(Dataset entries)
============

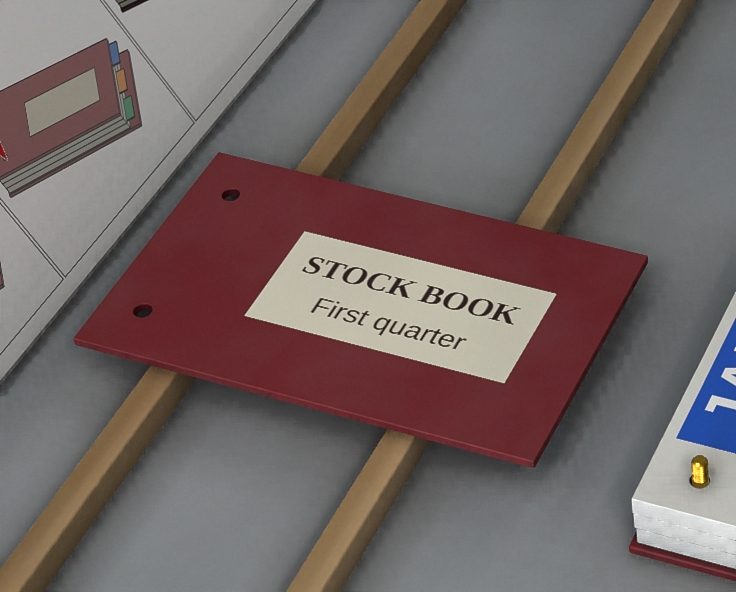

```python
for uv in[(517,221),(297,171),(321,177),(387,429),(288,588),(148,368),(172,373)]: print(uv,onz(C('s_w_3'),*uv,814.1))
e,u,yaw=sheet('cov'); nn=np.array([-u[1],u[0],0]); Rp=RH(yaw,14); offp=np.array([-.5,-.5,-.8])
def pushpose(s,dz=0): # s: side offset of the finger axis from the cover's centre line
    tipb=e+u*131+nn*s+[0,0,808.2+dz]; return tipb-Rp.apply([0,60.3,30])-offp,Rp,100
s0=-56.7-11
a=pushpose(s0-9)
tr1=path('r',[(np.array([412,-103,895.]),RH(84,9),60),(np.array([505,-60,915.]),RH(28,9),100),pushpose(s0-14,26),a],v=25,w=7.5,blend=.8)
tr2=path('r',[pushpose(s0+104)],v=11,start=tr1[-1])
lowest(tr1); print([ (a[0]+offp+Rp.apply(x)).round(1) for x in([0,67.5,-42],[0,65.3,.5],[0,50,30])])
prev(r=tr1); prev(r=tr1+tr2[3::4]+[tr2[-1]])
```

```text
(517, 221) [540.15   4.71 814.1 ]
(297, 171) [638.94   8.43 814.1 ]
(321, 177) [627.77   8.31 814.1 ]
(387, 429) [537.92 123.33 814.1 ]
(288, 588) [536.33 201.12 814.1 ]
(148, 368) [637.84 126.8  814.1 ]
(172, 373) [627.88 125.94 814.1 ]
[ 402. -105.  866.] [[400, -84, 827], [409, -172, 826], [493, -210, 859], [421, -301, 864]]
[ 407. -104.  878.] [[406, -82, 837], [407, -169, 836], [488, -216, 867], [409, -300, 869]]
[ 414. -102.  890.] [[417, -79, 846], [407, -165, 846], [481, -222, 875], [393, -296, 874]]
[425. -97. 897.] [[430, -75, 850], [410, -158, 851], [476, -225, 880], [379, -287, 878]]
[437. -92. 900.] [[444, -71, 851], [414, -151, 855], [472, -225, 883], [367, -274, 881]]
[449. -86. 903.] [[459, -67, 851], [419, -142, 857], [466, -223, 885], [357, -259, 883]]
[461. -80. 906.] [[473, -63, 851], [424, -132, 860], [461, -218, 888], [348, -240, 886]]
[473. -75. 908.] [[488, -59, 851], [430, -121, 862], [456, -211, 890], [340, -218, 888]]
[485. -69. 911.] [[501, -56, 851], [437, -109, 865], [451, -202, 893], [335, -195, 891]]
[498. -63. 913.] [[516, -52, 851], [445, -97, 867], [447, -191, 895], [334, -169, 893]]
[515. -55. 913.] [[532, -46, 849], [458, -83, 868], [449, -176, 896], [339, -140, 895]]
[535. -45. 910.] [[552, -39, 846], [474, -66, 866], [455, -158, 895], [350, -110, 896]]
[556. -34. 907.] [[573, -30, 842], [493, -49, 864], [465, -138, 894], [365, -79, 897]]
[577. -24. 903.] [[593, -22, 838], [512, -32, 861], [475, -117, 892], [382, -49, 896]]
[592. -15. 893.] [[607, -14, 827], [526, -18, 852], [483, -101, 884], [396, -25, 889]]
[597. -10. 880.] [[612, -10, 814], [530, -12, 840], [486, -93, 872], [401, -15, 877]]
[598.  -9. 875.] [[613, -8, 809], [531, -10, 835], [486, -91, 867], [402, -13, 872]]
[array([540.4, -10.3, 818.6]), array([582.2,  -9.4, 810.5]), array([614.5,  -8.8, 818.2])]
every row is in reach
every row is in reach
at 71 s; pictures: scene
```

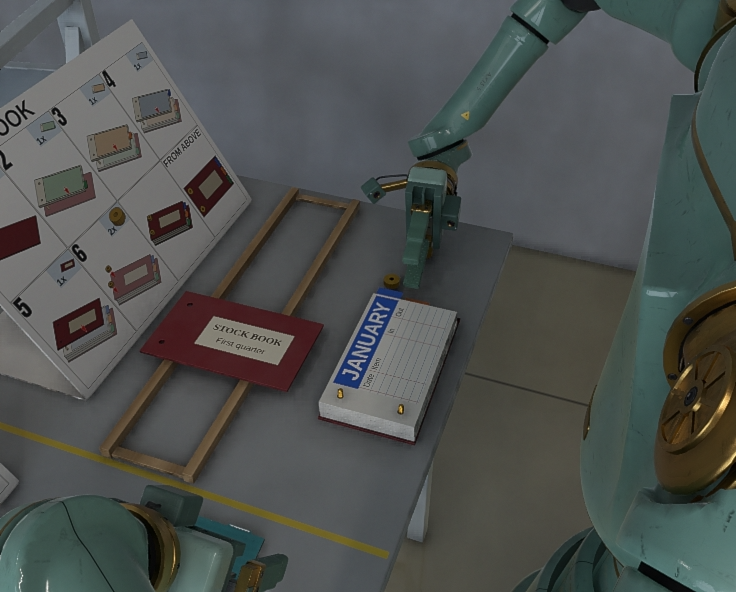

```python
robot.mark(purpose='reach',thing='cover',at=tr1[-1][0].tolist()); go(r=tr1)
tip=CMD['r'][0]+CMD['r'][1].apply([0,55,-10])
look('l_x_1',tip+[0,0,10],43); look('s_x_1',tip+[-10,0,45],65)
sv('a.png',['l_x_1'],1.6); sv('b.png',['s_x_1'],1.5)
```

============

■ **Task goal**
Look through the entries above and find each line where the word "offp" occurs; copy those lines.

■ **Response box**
e,u,yaw=sheet('cov'); nn=np.array([-u[1],u[0],0]); Rp=RH(yaw,14); offp=np.array([-.5,-.5,-.8])
    tipb=e+u*131+nn*s+[0,0,808.2+dz]; return tipb-Rp.apply([0,60.3,30])-offp,Rp,100
lowest(tr1); print([ (a[0]+offp+Rp.apply(x)).round(1) for x in([0,67.5,-42],[0,65.3,.5],[0,50,30])])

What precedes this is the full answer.